Existentialism Changed My Life. Here’s How it Can Change Yours.

Existentialism has a bad reputation, not helped by the way it is often taught. As a philosophy, it really is best taught through media. I remember zoning out in my 7th grade English classroom, engrossed in Samuel Beckett’s Waiting for Godot. I think I finished the whole play between class periods in a few days. I just couldn’t put it down.

If you’re unfamiliar, Waiting for Godot follows two men, Vladimir and Estragon. They are, as alluded to in the title, waiting for another man named Godot. Spoiler alert: he never arrives. While waiting, they become extremely bored. They encounter other characters, but the main plot of the story is merely the act of waiting. Towards the end of the play, they attempt suicide, but ultimately fail. They decide to go find shelter, but as the curtain closes, they do not move.

This may sound like an incredibly depressing play. But I disagree. If you read the play, you will see that Vladimir and Estragon are not in fact sad whatsoever. Indeed, the play is really a comedy. They laugh, they joke, they love, and they wait.

But that’s not the point of this post. We’re talking about existentialism.

I read Waiting for Godot during one of the darkest points in my life. I was incredibly depressed, and things were only getting worse. I read the play and went on to study more about existentialism and absurdism.

What it led me to realize is that all of the pressure I was feeling from my parents, from school, from my mental illness itself…none of it mattered. The only thing that mattered was me, and the fact that I was alive.

That realization changed everything. I was alive! What a miracle! Despite everything, I was alive, and it was beautiful. When I was at my worst, it was just another obstacle in my path. When I was so stressed I was breaking down daily, it was just like a hurricane. It didn’t matter. It wasn’t happening for a reason. It was just happening, and someday it would stop happening, and something else would happen. I had goals, and maybe I would reach them, and maybe I wouldn’t. But it wouldn’t matter either way, because I would be alive, and the life I would be living would be beautiful for the sheer fact that I was alive.

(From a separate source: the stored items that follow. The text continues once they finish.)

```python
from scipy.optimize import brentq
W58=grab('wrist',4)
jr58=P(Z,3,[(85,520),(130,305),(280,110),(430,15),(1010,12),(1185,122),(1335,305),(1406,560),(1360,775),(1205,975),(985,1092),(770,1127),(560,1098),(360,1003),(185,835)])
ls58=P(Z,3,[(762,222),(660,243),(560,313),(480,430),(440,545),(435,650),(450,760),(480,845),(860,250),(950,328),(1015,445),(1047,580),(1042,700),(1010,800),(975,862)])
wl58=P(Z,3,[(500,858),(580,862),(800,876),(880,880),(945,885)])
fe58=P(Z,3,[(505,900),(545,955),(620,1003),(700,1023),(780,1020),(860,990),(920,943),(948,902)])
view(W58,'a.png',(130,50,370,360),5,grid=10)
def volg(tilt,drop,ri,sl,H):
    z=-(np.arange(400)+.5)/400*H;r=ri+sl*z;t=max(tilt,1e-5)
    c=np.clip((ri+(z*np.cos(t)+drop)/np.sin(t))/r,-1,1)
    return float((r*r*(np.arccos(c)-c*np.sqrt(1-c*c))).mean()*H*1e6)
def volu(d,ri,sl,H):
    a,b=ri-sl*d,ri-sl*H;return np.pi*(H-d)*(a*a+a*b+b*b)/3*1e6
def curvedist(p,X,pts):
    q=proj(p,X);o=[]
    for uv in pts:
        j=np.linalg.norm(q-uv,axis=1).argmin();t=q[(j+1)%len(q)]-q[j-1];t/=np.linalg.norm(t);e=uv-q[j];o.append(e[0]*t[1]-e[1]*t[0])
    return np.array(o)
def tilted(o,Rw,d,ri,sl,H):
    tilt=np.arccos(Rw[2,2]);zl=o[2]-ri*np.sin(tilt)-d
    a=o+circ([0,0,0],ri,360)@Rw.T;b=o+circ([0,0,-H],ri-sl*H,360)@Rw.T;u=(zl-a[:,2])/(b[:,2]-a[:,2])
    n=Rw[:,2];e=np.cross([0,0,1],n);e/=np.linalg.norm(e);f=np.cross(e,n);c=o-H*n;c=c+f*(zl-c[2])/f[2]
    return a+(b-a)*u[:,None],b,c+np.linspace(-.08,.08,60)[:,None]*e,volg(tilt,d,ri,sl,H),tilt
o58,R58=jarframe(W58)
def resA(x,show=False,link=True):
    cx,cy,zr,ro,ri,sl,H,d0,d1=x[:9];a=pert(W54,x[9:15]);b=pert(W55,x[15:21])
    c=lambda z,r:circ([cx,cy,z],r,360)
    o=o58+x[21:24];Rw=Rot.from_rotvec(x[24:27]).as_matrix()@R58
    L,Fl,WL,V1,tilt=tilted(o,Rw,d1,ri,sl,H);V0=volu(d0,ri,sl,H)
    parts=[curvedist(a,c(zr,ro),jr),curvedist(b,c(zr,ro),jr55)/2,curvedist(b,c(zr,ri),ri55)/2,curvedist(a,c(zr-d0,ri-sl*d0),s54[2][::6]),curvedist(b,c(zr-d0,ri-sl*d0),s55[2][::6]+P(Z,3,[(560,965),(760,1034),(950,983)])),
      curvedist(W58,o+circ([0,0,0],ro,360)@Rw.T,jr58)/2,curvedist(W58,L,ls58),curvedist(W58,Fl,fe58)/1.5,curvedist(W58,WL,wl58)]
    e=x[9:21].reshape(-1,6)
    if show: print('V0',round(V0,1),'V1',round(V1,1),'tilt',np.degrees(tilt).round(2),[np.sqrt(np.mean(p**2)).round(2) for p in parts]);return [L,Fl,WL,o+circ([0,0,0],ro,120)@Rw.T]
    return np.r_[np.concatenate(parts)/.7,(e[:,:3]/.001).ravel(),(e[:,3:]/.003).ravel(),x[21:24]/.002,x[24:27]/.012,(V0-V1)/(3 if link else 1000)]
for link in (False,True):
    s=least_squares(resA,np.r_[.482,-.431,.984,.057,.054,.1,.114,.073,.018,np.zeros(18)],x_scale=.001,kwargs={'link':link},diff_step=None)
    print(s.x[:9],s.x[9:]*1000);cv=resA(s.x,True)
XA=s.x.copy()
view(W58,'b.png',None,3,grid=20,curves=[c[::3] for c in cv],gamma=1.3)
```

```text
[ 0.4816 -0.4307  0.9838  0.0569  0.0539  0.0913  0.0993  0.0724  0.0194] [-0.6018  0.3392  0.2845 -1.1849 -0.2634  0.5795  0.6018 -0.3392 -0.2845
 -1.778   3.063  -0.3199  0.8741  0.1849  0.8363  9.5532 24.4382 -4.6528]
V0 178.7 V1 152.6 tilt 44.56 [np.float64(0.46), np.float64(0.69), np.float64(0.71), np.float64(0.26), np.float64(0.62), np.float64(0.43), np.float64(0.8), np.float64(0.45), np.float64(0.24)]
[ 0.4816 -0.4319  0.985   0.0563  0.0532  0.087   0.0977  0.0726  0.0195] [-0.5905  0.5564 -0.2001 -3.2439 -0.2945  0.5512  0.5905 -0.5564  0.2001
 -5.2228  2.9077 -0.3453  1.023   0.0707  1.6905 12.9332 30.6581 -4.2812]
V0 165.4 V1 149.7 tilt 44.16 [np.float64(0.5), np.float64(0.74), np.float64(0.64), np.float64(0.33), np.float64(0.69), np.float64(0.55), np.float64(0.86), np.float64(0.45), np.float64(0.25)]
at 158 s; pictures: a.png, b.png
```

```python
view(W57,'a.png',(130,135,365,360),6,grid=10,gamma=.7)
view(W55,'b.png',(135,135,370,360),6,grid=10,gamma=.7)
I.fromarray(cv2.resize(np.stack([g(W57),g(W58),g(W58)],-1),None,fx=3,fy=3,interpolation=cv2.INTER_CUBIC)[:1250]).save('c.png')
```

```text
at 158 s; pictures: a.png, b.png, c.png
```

Existentialism isn’t about the fact that nothing matters. It isn’t about death; it’s about life. It’s about how your life is worth living simply because it is yours. Isn’t that beautiful?

Vladimir and Estragon wait for Godot like we wait for death, but in the meanwhile, they live, and they are happy.

2 thoughts on “Existentialism Changed My Life. Here’s How it Can Change Yours.

  1. madelstein07

    Wow Connor. Everything about this post was beautiful. I wasn’t in class during this whole existential discussion, but after reading this post, I understand it much better. My favorite thing you said in your post was, “It’s about how your life is worth living simply because it is yours.” Chills! I absolutely agree with you though. I constantly find myself extremely stressed with school, work, and other obligations, but none of that really matters. I am alive, and these things are not what is important in life. Your post is amazing and I would love to hear more from your on your views and opinions about existentialism.


  2. Ella B

    This is so beautiful. This made me realize that existentialism isn’t giving up on finding meaning, it’s a way to keep going and accept life for the way that it is, even with all of it’s flaws, complexities, and imperfections. I think it’s really empowering to realize how amazing it is to just be.